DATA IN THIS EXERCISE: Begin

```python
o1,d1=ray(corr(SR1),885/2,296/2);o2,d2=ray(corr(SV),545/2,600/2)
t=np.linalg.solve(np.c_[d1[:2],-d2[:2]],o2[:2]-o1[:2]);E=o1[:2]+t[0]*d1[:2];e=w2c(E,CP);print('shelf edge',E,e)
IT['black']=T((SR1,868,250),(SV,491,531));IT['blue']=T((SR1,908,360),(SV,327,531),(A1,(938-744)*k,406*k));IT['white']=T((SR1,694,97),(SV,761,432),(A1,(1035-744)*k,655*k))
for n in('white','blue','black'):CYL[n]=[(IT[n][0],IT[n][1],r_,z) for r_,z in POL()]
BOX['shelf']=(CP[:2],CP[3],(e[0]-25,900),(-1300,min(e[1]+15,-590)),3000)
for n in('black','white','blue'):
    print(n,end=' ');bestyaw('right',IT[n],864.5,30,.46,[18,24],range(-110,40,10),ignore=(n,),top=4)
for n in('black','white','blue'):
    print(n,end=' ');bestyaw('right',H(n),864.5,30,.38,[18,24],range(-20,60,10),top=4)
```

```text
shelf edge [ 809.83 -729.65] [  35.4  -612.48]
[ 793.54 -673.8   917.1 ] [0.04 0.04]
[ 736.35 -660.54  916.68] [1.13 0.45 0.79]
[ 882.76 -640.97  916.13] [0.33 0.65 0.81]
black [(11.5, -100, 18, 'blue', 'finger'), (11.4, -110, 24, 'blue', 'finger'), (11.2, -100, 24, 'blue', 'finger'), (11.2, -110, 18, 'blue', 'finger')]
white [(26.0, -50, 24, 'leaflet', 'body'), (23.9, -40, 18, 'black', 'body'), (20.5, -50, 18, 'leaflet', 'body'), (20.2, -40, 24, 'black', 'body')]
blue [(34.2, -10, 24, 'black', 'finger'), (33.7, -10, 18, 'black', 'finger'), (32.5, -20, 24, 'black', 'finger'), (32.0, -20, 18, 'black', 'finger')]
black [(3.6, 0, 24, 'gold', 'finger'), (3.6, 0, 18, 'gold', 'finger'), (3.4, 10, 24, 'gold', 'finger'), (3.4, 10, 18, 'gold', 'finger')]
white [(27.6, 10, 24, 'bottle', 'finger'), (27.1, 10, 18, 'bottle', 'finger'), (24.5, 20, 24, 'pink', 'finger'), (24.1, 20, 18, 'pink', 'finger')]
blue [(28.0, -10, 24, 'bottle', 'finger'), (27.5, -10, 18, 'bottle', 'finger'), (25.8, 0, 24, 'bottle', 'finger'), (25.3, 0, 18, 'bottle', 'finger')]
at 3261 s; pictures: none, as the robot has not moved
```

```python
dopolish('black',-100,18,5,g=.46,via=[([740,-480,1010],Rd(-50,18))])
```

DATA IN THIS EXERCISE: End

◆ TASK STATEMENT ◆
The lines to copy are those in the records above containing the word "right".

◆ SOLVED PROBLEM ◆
    print(n,end=' ');bestyaw('right',IT[n],864.5,30,.46,[18,24],range(-110,40,10),ignore=(n,),top=4)
    print(n,end=' ');bestyaw('right',H(n),864.5,30,.38,[18,24],range(-20,60,10),top=4)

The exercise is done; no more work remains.